Manicômio em SP recebia como pacientes: negros, mães solo e LGBTIQ+
O local chegou a abrigar mais de 18 mil pacientes, que eram vítimas de torturas. Além disso, o complexo não conseguia comportar a demanda de internos e muito menos dar a assistência médica necessária.
O Complexo Hospital do Juquery foi fundado em 18 de maio de 1898, em Franco da Rocha, na região metropolitana de São Paulo. Devido à localização afastada, o local abrigou milhares de pacientes com transtornos mentais, criminosos e até pessoas sem problema mental nenhum, mas indesejadas pela sociedade da época. Entre estas estavam mães solo, negros, pessoas LGBTQIA+ e até presos políticos.
O fato indica que, na época, internar em manicômios pessoas indesejadas pela sociedade do Brasil na época, era uma prática bastante utilizada. O Hospital Colônia , no município de Barbacena em Minas Gerais, também tinha casos de pessoas desses grupos sociais como pacientes, sendo comparado a um campo de concentração.
O espaço, que um dia já foi considerado um dos maiores hospitais psiquiátricos do Brasil, hoje em dia é cercado de lembranças assustadoras.

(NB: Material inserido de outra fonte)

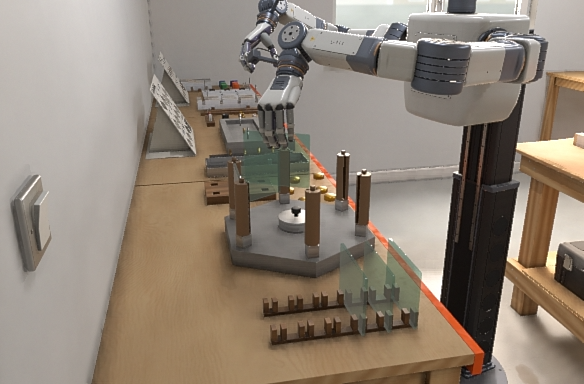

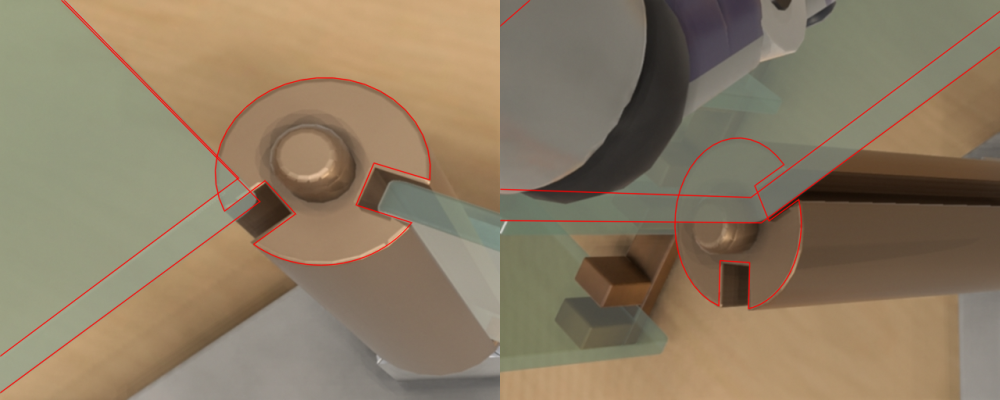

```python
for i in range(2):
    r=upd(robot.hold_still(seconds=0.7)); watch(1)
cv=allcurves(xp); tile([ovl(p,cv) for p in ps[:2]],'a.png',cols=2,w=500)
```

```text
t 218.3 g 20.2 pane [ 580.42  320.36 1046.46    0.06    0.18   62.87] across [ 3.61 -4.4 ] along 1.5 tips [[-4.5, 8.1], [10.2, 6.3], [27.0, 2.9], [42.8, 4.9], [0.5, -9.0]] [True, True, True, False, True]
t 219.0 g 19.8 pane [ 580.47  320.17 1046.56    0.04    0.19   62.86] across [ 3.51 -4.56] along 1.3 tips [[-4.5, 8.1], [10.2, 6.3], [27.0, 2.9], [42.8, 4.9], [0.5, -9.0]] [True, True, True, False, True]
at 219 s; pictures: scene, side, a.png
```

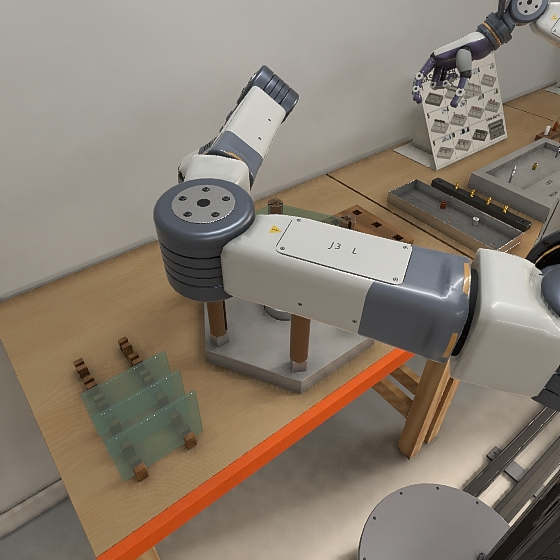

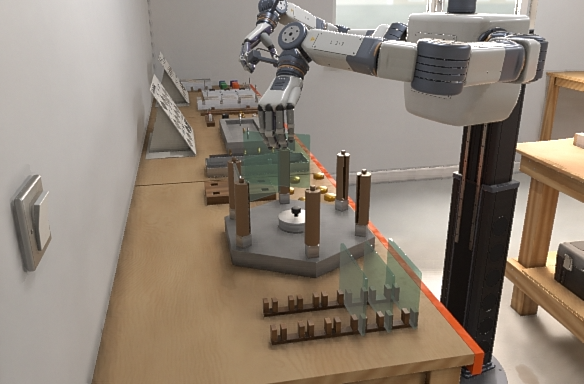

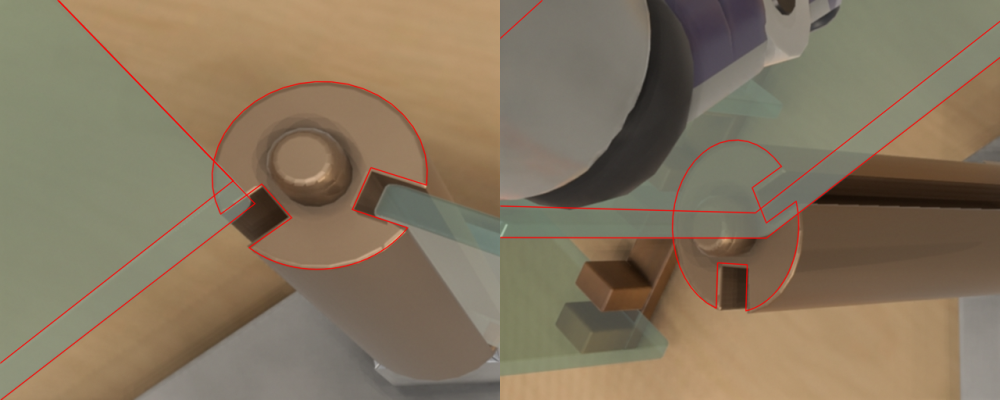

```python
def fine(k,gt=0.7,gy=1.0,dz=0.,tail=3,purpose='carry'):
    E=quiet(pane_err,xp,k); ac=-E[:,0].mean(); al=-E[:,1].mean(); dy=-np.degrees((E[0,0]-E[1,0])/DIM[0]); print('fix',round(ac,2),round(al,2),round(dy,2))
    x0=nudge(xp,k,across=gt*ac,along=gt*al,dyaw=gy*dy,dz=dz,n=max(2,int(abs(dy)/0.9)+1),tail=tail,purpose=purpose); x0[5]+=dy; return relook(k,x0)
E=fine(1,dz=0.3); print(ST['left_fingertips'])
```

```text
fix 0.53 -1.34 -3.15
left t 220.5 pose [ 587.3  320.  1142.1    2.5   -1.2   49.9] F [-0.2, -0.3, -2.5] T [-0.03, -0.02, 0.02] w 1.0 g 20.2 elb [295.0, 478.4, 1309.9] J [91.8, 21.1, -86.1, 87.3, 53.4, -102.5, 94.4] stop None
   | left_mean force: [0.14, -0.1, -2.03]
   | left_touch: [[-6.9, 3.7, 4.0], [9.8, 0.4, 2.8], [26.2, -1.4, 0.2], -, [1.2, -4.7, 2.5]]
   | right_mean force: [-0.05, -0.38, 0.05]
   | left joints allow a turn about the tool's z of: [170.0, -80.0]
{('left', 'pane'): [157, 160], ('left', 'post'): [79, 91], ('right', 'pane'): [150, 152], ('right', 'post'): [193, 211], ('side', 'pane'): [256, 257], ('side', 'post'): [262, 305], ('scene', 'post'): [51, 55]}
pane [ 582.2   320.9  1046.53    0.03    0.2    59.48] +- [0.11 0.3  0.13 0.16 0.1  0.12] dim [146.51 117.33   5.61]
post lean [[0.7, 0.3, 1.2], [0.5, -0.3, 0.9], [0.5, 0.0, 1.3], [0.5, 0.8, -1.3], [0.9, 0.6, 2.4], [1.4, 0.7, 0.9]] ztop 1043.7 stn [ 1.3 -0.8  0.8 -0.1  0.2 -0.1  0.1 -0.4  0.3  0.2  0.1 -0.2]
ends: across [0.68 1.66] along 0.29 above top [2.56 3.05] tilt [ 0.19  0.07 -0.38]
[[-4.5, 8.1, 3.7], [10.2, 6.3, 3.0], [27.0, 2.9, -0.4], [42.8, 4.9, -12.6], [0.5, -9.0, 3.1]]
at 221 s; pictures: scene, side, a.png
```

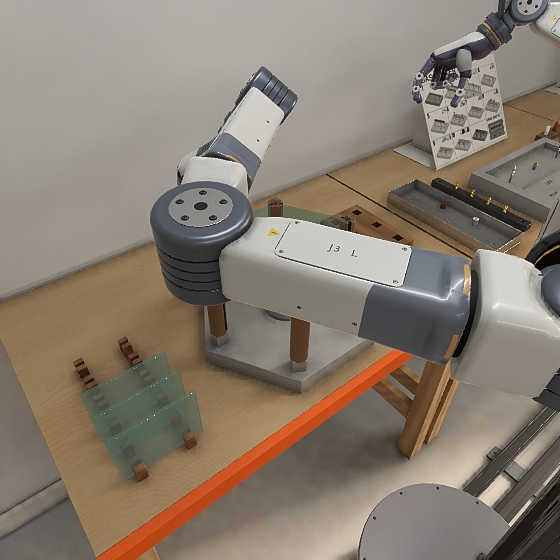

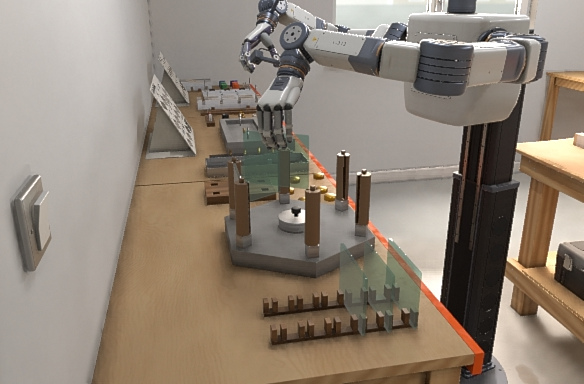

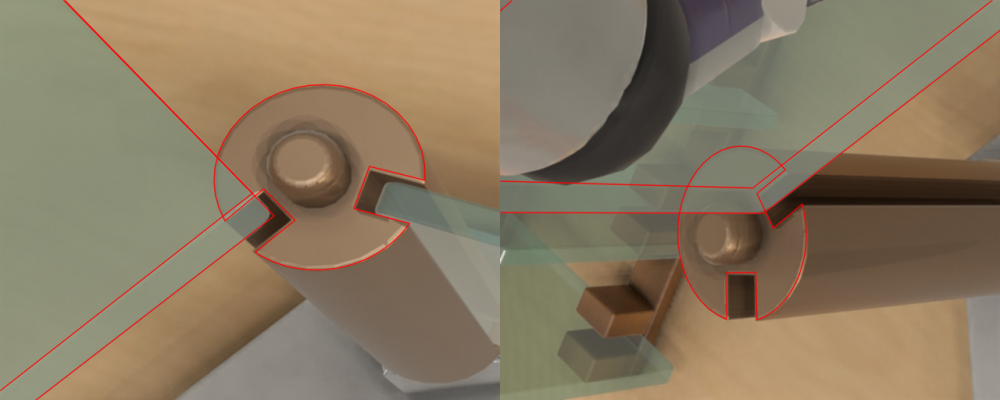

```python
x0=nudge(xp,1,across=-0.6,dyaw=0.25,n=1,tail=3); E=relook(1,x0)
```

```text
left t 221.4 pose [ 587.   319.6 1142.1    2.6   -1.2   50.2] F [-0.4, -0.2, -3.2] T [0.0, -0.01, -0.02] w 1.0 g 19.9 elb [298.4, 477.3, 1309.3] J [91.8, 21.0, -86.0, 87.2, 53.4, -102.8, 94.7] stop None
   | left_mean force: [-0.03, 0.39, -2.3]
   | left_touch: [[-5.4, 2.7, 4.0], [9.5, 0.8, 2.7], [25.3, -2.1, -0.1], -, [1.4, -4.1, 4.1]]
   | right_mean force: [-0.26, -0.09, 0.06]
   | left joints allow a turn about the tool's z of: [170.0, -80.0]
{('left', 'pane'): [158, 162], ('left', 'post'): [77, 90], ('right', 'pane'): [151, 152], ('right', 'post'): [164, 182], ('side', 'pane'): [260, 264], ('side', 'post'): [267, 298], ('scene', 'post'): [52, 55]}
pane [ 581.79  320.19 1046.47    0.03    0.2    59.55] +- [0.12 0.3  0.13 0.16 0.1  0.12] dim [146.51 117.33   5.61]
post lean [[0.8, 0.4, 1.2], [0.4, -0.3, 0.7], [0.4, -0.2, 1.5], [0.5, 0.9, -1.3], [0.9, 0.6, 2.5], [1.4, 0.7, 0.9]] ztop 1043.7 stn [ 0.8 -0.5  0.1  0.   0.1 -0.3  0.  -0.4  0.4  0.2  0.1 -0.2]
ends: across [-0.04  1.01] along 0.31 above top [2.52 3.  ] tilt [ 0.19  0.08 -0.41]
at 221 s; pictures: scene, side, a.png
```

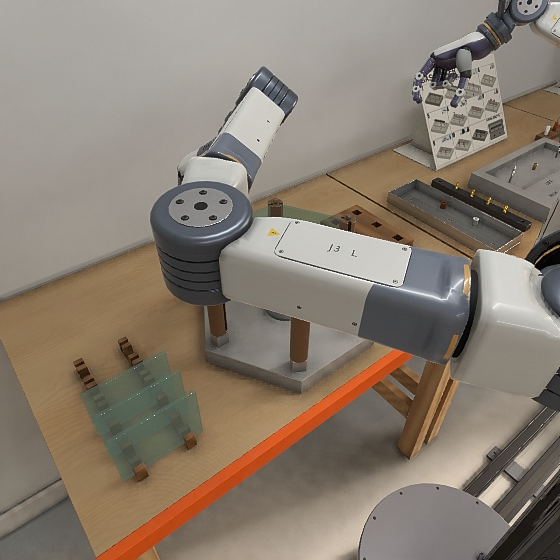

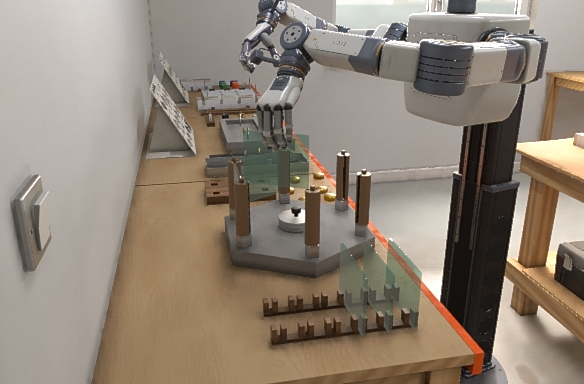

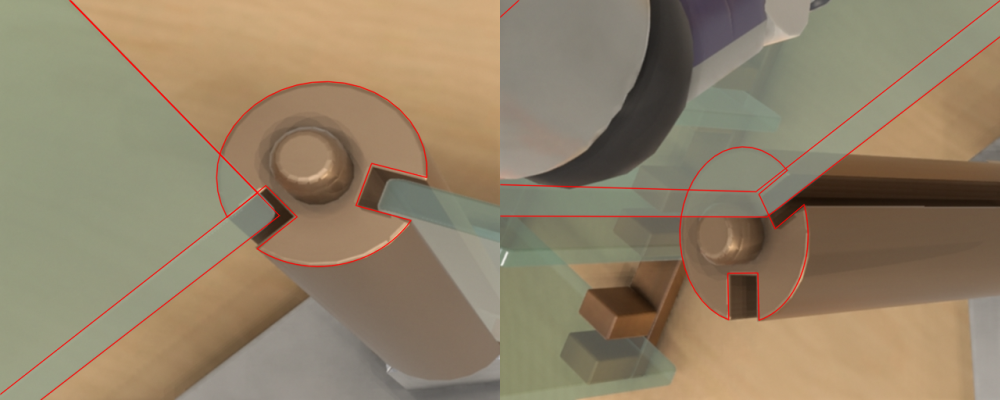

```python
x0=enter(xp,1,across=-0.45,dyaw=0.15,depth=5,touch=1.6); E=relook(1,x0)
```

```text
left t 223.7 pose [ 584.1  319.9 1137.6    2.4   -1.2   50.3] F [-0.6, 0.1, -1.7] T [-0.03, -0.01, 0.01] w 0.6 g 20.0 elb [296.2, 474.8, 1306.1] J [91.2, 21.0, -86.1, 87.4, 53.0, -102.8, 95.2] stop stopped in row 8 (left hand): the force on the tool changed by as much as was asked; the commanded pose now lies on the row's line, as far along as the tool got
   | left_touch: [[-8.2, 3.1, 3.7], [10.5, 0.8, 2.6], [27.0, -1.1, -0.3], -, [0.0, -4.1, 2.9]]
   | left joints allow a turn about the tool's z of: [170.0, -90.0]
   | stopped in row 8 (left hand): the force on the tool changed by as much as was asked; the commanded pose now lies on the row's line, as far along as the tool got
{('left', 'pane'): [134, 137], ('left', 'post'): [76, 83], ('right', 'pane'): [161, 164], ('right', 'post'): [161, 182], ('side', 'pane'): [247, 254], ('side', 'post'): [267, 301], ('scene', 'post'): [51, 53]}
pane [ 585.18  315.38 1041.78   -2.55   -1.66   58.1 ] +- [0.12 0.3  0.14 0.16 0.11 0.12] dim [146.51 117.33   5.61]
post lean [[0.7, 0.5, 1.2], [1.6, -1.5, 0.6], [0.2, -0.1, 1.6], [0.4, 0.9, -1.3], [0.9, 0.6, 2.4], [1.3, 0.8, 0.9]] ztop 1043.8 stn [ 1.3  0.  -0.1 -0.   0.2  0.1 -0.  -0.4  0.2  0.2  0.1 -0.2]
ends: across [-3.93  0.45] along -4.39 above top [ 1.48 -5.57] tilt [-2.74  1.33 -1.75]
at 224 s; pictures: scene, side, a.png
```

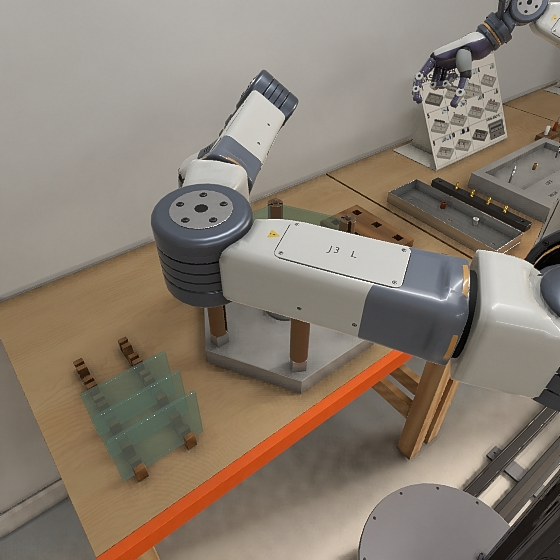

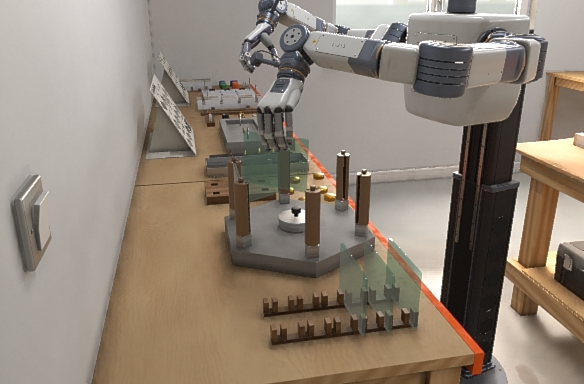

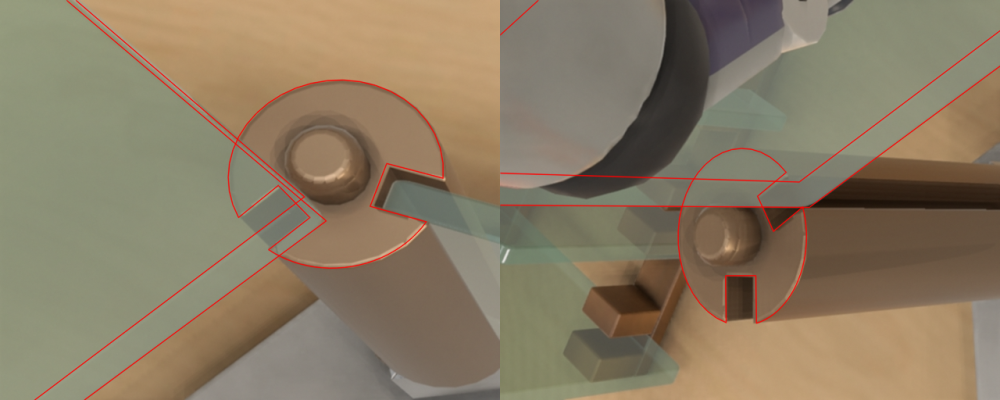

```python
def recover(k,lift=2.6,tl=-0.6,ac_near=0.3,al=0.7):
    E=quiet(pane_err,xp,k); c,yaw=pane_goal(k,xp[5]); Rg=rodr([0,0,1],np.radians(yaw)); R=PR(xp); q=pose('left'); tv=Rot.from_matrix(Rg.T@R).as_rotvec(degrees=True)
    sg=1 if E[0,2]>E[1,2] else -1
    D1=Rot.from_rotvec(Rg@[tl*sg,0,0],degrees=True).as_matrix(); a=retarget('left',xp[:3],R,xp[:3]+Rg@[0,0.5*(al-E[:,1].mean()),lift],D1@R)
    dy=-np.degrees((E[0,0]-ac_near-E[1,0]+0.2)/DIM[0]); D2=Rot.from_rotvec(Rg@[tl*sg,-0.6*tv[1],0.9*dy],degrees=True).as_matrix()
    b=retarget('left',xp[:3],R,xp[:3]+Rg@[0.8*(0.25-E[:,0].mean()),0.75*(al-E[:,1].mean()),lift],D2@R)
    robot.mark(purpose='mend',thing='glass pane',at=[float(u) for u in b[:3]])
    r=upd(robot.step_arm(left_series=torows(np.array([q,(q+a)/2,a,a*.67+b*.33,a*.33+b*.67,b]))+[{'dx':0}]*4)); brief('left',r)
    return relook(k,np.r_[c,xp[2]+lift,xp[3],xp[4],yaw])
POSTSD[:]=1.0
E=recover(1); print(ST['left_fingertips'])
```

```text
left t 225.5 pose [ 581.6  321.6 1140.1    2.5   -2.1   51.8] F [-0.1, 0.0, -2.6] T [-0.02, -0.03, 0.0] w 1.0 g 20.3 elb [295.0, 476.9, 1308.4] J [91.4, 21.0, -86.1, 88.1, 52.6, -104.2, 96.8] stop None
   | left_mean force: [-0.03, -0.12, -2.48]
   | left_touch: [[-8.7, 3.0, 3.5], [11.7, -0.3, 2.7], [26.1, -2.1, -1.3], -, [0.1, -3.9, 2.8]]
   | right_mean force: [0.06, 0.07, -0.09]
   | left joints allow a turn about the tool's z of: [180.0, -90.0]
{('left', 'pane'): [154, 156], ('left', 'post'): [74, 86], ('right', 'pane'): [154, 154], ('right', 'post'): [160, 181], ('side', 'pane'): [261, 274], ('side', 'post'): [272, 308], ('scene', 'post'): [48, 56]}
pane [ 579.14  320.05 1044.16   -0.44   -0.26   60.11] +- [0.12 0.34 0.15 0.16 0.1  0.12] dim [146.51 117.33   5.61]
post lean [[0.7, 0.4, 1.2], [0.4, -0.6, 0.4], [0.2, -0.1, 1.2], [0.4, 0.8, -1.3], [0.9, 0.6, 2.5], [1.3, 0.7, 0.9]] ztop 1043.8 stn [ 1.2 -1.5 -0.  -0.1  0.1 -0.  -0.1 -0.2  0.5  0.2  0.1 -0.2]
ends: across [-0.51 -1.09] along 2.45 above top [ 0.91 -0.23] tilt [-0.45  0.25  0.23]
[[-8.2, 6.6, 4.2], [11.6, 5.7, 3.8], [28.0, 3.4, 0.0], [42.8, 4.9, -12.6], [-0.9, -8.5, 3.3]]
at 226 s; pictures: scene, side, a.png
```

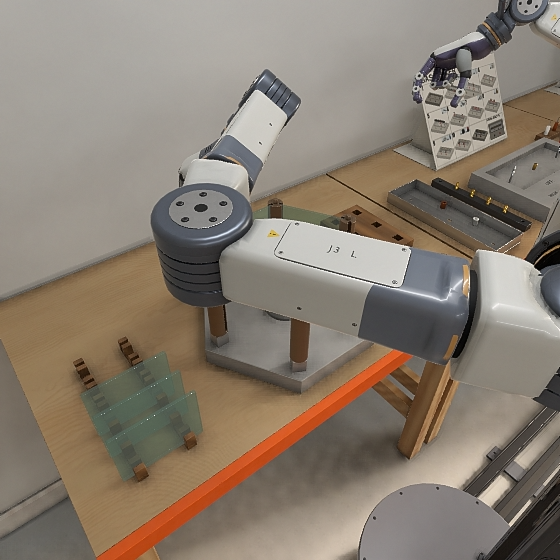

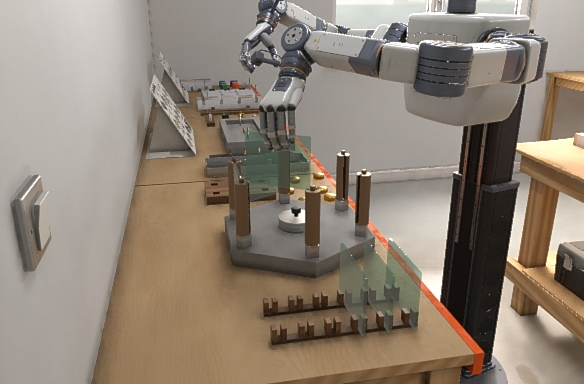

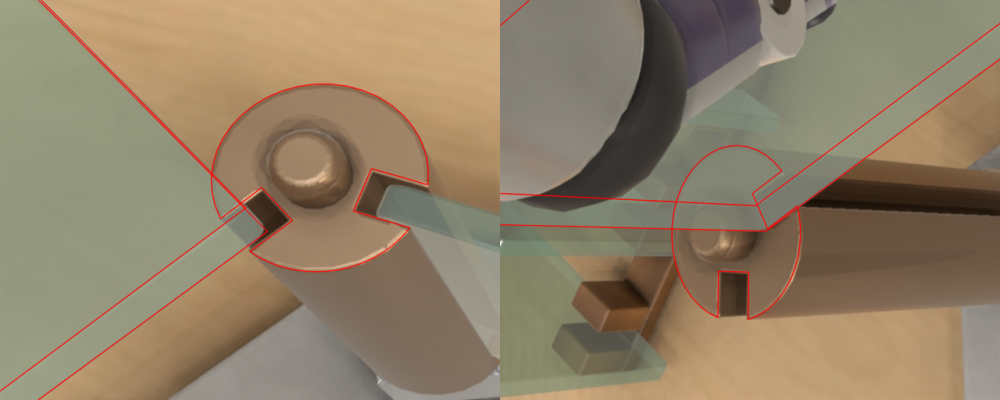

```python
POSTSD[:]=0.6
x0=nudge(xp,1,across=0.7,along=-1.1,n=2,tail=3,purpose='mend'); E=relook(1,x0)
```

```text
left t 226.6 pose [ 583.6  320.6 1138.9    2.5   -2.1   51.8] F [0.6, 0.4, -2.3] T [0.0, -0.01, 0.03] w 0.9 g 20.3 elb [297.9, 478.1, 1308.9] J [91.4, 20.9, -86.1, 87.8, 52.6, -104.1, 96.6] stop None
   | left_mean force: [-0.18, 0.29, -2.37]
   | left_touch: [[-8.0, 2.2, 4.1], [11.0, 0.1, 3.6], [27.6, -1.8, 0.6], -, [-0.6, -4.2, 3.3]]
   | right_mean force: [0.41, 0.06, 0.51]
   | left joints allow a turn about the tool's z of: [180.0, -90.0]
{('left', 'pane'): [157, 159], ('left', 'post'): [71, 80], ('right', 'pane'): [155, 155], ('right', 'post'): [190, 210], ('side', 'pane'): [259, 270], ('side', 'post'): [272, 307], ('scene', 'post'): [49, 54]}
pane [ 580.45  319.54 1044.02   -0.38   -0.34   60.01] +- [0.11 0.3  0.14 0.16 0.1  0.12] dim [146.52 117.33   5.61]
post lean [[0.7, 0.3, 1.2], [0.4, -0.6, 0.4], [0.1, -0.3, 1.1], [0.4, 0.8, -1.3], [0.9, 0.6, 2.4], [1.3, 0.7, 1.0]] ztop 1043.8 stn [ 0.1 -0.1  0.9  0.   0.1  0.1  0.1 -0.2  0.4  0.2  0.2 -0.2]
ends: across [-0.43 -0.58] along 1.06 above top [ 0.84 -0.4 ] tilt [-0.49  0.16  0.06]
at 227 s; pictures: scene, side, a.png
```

O local chegou a abrigar mais de 18 mil pacientes que eram vítimas de torturas. Além disso, o complexo não conseguia comportar a demanda de internos e muito menos dar a assistência médica necessária. O local era tão insalubre que criminosos e pacientes mentais conviviam juntos. Somente mais tarde, o diretor Antônio Carlos Pacheco e Silva, fundou o Manicômio Judiciário, integrado a esse complexo.
De acordo com o ex-funcionário José da Conceição e um dos escritores do livro “Cinzas do Juquery: Os horrores no maior hospital psiquiátrico do Brasil”, os recursos básicos para o atendimento eram precários e os pacientes eram abandonados sem perspectiva, tido apenas como números. Além disso, ficavam largados na beira dos muros do complexo durante dias.
“Era uma tortura. No campo em que os pacientes entravam, muitos chegavam sem nenhuma identidade e sem logística, bastava qualquer pretexto. Eram chamados de ignorado um, ignorado dois, ignorado três e por aí vai. Então se tornou mesmo — pode-se dizer — um campo de concentração”, disse José da Conceição.
Segundo o jornalista e escritor, Daniel Navarro Sonim: “O projeto tinha a finalidade de segregar, separar e manter distante da capital de São Paulo, pessoas que eram consideradas fora dos padrões, tanto que o primeiro nome era Asilo de Alienados do Juquery. Alienados eram pessoas alheias à realidade, que fogem dos padrões, que na época, pensando por um viés mais econômico, elas não serviriam nem para trabalhar na lavoura do café e na indústria”, disse ele.
Ainda segundo o autor, mulheres que fugiam dos padrões e eram consideradas “histéricas”, mães solteiras, pessoas LGBTQIA+, inimigas políticas do Estado e até mesmo negros, eram enviados para o Juquery.
“À medida que a cidade crescia, essa população de ‘indivíduos indesejados’ aumentava também. Então se via a necessidade de criar uma instituição que acolhesse as pessoas alheias a essa realidade em algum lugar. E na verdade, quanto mais longe melhor”, afirmou o jornalista.
O Juquery funcionou até o começo de 2021, restando apenas o Manicômio Judiciário que foi renomeado de Hospital de Custódia e Tratamento Psiquiátrico Professor André Teixeira Lima.